Now let's work with some examples that help us further get acquainted with the different data gathering techniques mentioned in this video. Imagine that our software application to support the customer service is being redesigned in an iterative manner. The goal of the first increment consists in fixing the most important complaints about the current design. What would be, according to you, the most suitable data gathering technique? Please, stop the video now and write down your answer.
Now imagine we want to develop an on-line tool to help people decide when to go to the emergency room in a hospital and when to wait for the doctor to fix an appointment with them. What would be, according to you, the most suitable data gathering technique? Please, stop the video now and write down your answer.
In our third setting, imagine that there is a lot of people coming to your e-commerce website, but few of them are buying and turning into customers. What would be, according to you, the most suitable data gathering technique? Please, stop the video now and write down your answer.
In our fourth example imagine that we want to design a data entry device for ambulance workers for them to register what happened in each call and check the patient’s medical records. What would be, according to you, the most suitable data gathering technique?

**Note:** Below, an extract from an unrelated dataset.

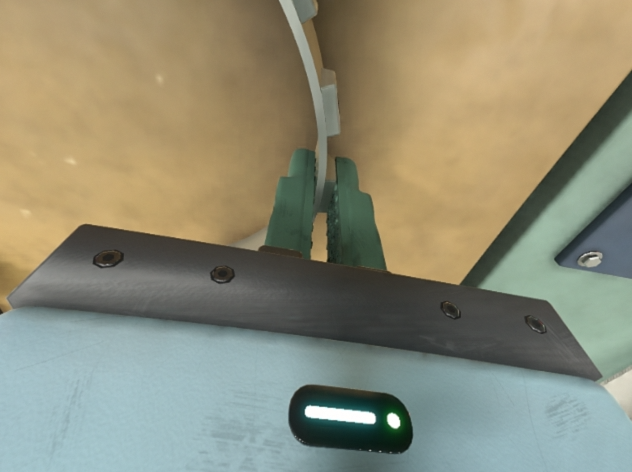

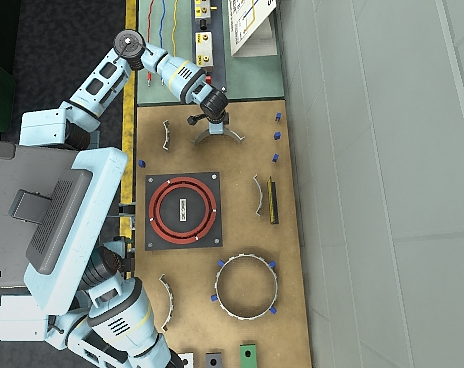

Please, stop the video now and write down your answer.
The last situation involves an internal operations application that is so difficult to use that important company processes are being ignored, critical data are not being captured, and so on. What would be, according to you, the most suitable data gathering technique? Please, stop the video now and write down your answer.
Here are my selection of techniques for the situations exposed. Please, take into account that there are many nuances in the context that may cause the selection of techniques to change. So there is not absolute right or wrong answer. And remember, the best way to go is to try to combine different data gathering techniques so that the reliability of your data increases! .

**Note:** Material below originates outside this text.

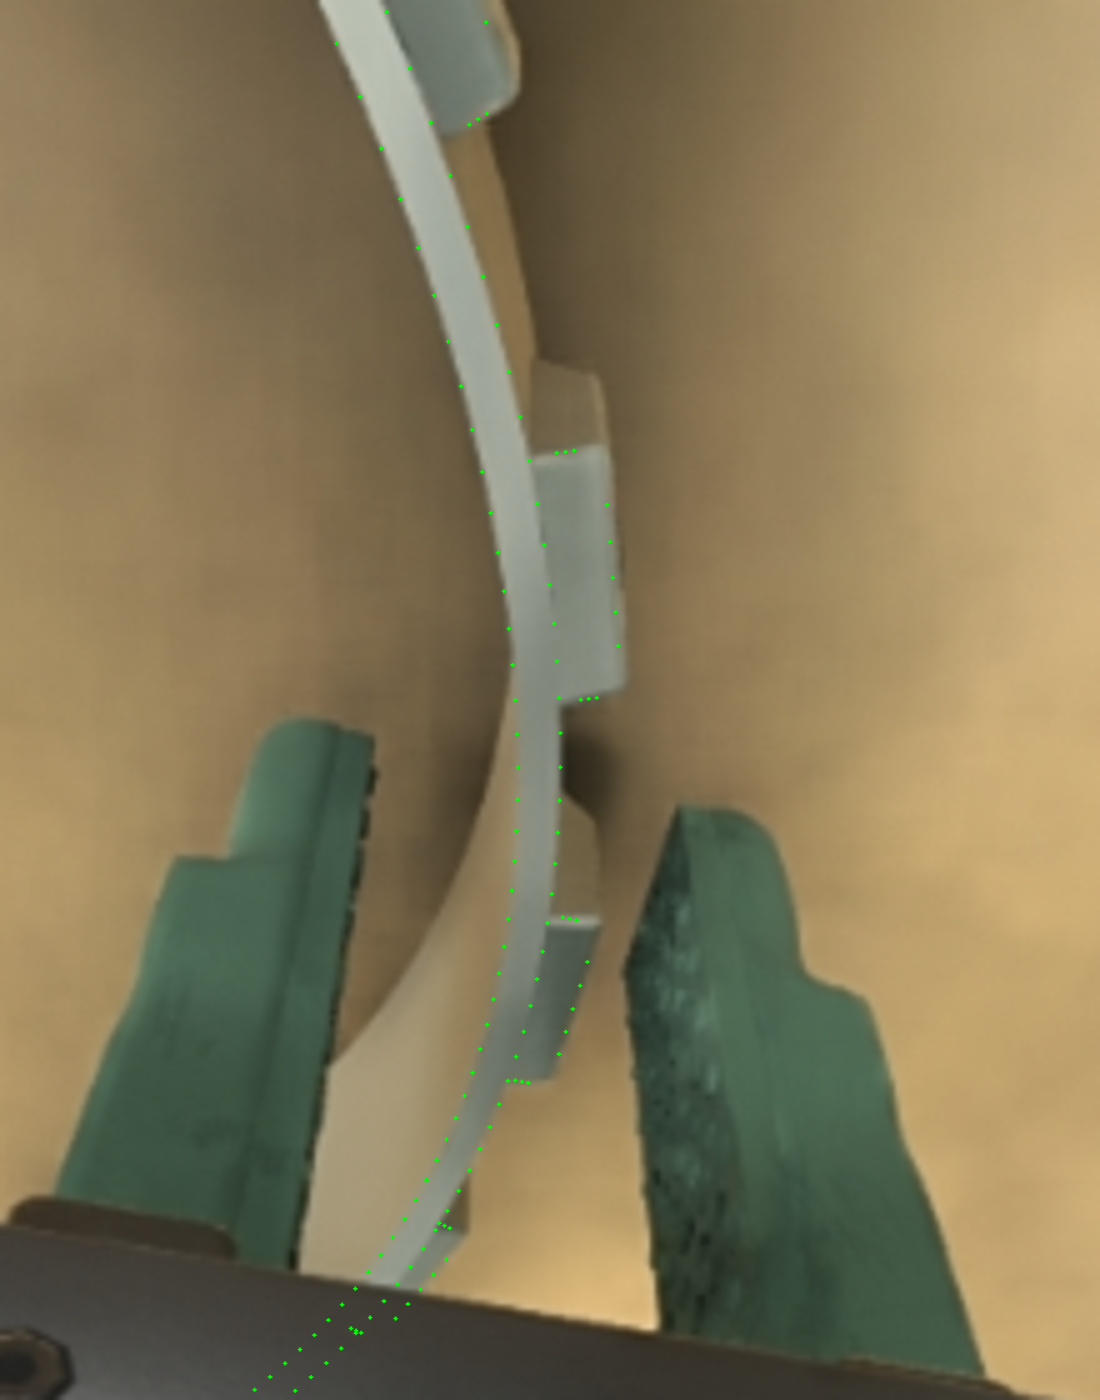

In the customer service app, my first option would be to go through the existing reports they issue, in order to get to grips with the exact information they need to gather and how they summarize it. Then, I would try to interview some customer service workers to check what is working and where do they find difficulties making the system adapt to their needs, and finally I would try to observe at least a couple of workers as the work. Customer Service (and, in general, any job post that requires direct contact with customers) is subject to lots of stress, and therefore understanding the work environment under which those workers operate may change the way in which we tackle the redesign of the user interface.

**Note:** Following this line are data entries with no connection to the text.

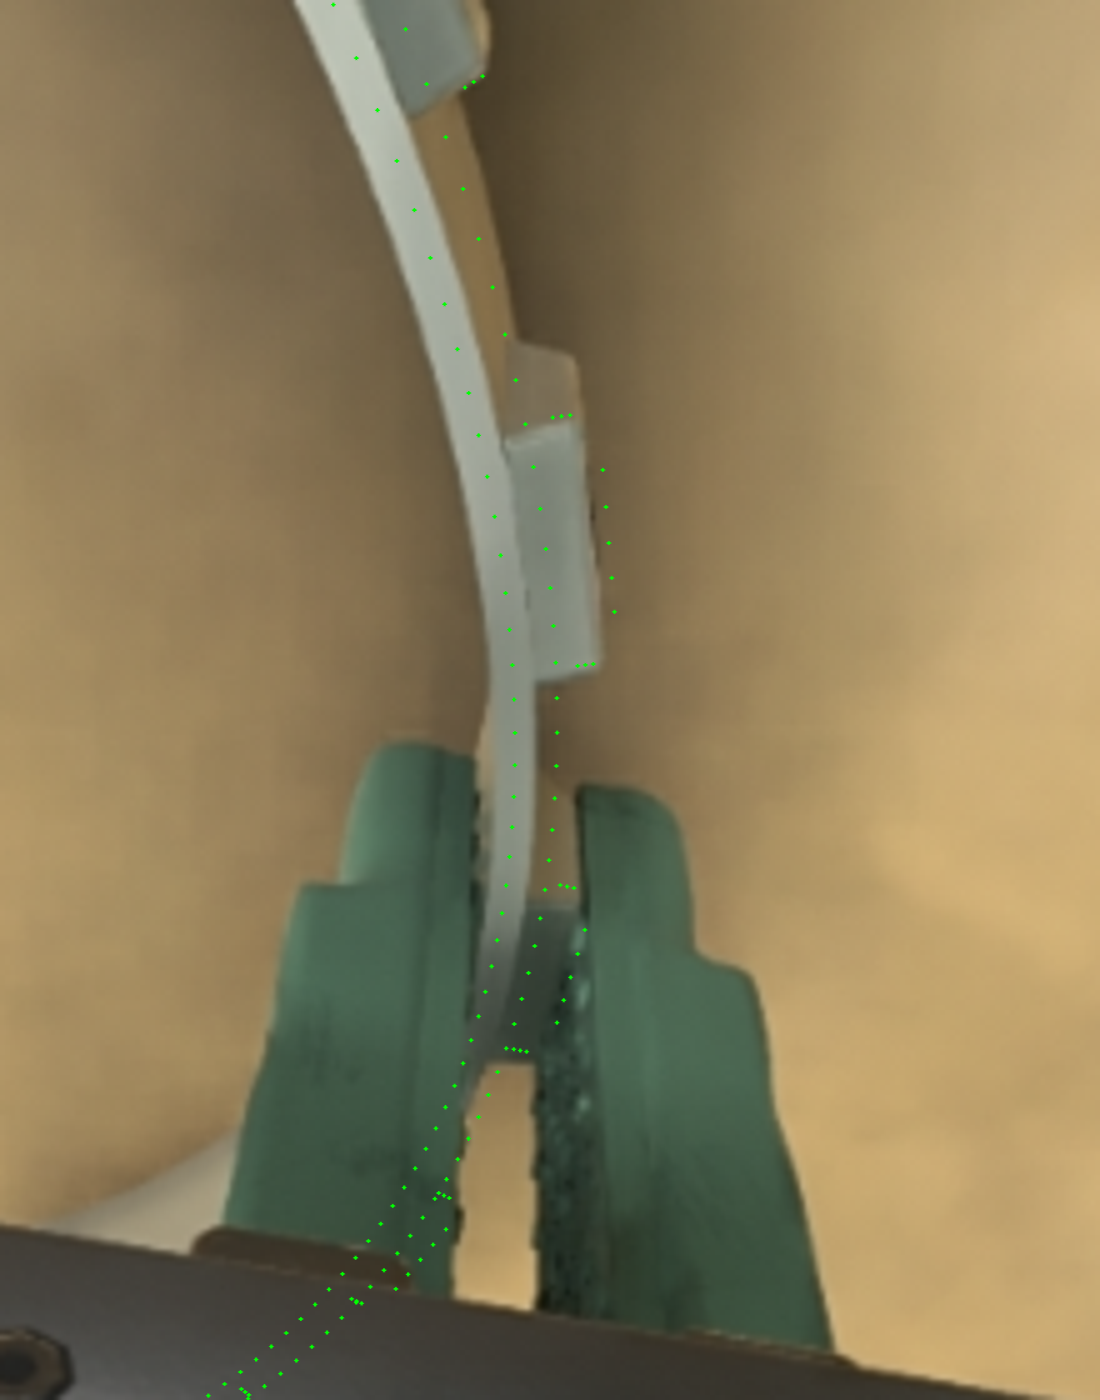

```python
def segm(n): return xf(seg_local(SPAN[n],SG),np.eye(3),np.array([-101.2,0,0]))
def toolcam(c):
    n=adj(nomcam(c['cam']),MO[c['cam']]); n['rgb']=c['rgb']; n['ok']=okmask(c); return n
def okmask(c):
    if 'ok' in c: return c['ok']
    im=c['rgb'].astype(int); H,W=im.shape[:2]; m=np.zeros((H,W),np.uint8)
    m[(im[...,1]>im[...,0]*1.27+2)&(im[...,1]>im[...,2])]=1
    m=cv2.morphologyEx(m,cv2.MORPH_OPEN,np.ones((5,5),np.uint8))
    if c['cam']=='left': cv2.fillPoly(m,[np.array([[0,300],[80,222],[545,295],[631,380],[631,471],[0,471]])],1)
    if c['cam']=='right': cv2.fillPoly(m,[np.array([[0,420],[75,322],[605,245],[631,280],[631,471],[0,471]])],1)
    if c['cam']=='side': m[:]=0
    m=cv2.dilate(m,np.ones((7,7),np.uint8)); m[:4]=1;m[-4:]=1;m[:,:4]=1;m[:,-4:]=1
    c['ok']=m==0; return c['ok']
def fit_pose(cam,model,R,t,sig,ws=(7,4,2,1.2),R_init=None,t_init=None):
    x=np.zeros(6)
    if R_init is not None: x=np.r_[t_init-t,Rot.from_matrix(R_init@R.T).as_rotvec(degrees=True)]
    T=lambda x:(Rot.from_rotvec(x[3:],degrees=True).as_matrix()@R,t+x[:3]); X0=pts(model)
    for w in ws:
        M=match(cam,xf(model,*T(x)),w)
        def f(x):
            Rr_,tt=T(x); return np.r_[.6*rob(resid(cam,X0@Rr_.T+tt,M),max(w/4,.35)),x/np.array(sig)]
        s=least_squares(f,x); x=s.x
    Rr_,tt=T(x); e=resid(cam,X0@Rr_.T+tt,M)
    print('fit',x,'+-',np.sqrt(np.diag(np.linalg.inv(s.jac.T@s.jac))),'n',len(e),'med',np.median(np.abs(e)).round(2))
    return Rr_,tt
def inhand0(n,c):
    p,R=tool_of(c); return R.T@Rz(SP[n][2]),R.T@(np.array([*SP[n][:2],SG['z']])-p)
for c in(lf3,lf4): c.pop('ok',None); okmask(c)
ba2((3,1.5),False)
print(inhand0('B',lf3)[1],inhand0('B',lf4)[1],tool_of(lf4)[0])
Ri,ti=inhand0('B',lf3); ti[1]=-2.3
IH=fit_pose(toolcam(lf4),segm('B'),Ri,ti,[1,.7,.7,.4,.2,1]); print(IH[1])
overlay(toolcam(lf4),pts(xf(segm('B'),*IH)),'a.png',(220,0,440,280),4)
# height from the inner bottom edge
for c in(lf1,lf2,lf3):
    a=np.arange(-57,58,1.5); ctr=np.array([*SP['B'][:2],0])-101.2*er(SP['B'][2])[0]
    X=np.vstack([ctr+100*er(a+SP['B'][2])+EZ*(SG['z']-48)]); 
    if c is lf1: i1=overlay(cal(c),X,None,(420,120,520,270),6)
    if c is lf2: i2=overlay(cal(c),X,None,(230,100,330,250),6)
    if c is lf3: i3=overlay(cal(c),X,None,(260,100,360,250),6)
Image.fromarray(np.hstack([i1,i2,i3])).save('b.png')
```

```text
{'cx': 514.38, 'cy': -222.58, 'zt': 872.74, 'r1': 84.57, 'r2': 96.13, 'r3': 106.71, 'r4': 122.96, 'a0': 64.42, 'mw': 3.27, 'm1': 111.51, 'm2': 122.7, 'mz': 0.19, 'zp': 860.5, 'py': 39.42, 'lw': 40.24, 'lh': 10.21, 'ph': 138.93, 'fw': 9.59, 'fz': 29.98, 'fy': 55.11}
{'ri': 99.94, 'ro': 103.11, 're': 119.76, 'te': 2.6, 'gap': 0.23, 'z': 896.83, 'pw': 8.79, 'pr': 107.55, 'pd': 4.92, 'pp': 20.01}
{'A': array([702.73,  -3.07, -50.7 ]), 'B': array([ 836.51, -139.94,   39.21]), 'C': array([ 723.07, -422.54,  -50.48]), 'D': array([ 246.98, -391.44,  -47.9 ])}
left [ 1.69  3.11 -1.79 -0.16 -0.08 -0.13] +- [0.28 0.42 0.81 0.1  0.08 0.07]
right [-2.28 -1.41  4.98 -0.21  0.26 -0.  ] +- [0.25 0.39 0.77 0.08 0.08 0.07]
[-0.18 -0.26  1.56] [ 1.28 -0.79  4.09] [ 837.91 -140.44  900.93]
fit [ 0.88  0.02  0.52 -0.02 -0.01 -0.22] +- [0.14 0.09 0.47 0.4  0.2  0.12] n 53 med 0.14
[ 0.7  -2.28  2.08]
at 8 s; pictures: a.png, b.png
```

Following the same kind of reasoning, for the app to decide whether to go or not to go to the emergency room I would interview doctors (few) and run surveys on patients (many) in order to get the exact language for the application right.
Regarding the e-commerce web site, the first (and most economic-effective) thing to do would be to run any kind of web analytics, to check where customers are abandoning the purchase process. Then, in order to answer why they are leaving, I would go for interviews or user observation.
For the design of an ambulance data-entry device, I would use interviews, since there is a complex process involved, and getting into the ambulance to observe the whole process may not be possible.
Last but not least, for the internal operations application I would run a round of interviews, since the complexity of the issue is high.
The importance of selecting the right technique cannot be overstated. As a real example of how not understanding the possible biases introduced by the different techniques can lead to billionaire losses, please read the Wallmart case of study. Remember to take some notes, since you will be asked about it in the quizz that accompanies this part of the course!
So, this is all for now. Hope you have enjoyed this video. See you in next section!